Fortune ultimately favors the Outlaws when they receive a substantial reward, which they unhesitatingly donate to the school fund to guarantee their social status.

=== Fireworks Strictly Prohibited ===
William and the Outlaws reach new pinnacles of amorality as, faced with a parental ban on the purchase of fireworks, they dupe the sister of a retired Colonel Masters into assisting them in the theft of her brother's fireworks. Although the Outlaws do not get to benefit directly from the theft, they find a transcendent reward in witnessing their parents brought low while hypocritically engaging in a spontaneous party with the fireworks, which they have in turn appropriated from the boys.

=== The Outlaws Fetch the Holly ===
The Outlaws commit wilful trespass, and William is mistaken for a visitor from space by a perhaps senile professor. William tries to avoid the trespass being exposed by conspiring with the professor's illness. Concurrent with these events is the story of the boys' failure to carry through on a commitment to support the local church by collecting decorative holly.

=== The Sentimental Widow ===
It is a story of an adult man's greed and emotional exploitation of a generous woman. William shows an instinctive attachment to a code of honor to repay favors and presence of mind in exposing a cynical Lothario. William is rewarded with a return to the status quo and the consumption of a "cookie boy."

=== William and the Prize Pig ===
In part a tale of the exploitation of animals in which William and the Outlaws feed cinders and sawdust to an overweight pig that is confined and overfed to win prizes at shows. William successfully rides the beast and, in so doing, gives the pig its first experience of freedom and activity.

To avoid retribution by the farmer, the Outlaw's set out to expose him as a former criminal and break into his home to steal a teapot, which, in fairness, they believe they are returning to its previous owner.

While carrying out a second burglary, William disturbs another, more serious burglar and locks him in an upstairs room (providing literary symmetry with the first tale in this collection).

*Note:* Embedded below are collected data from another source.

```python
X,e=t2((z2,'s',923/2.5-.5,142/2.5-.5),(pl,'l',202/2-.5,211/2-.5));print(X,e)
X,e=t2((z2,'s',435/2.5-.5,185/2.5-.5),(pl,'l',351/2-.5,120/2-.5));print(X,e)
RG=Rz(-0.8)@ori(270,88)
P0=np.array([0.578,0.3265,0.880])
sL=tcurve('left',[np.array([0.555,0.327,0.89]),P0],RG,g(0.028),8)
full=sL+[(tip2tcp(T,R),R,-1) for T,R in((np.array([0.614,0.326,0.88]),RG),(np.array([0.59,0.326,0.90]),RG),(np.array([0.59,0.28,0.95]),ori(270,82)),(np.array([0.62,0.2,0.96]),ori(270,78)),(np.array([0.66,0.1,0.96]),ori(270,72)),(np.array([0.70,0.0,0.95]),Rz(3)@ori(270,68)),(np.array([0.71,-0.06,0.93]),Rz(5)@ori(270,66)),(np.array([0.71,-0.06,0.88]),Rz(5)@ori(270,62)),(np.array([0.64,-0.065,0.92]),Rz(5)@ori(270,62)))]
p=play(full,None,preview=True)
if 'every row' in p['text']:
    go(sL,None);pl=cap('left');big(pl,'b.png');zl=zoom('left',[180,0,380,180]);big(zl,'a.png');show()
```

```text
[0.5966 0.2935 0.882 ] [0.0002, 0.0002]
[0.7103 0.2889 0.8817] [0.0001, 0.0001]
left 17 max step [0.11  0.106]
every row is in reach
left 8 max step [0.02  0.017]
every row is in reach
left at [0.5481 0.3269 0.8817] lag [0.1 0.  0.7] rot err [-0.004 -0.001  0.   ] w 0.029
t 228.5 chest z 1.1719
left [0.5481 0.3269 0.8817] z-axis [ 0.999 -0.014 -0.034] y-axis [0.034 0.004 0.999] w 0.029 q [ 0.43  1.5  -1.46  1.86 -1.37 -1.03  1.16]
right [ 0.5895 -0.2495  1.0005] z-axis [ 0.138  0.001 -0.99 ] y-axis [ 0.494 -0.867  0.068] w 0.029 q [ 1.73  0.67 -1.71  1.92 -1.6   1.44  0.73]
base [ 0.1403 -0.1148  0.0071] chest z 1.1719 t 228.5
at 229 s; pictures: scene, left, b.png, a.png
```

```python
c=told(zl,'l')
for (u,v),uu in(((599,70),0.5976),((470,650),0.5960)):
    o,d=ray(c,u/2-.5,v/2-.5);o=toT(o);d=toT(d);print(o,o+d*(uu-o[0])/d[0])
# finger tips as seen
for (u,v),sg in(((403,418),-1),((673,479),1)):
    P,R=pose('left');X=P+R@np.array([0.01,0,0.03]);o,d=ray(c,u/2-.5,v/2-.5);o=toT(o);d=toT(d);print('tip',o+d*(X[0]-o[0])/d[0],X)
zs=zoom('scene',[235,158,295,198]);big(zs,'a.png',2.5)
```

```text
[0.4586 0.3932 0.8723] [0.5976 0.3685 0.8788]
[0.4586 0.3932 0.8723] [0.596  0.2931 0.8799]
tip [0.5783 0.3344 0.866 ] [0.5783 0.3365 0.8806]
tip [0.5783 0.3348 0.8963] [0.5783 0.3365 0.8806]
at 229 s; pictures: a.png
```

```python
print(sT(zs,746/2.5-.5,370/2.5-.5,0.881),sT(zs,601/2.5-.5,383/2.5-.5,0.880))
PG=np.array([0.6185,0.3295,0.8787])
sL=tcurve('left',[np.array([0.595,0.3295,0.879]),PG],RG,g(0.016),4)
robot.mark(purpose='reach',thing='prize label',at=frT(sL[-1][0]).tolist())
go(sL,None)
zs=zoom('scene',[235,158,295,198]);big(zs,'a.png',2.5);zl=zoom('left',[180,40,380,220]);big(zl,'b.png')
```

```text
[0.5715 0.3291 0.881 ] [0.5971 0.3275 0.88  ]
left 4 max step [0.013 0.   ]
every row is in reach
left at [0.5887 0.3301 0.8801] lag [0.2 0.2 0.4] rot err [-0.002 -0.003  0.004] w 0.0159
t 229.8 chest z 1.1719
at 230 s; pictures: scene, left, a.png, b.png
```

William's emotionally detached father, who doesn't participate in his child's life, other than to exert erratic and ineffectual behavioral correction, feels obliged to honor what he regards as an ill-judged promise to take William to a pantomime in town when he would far rather be playing golf. William has also learned to be emotionally detached from his family and welcomes the event only for the purpose of receiving five shillings from an aunt that they will visit on the same day. He and the Outlaws have a communist philosophy and hold all pocket money in common.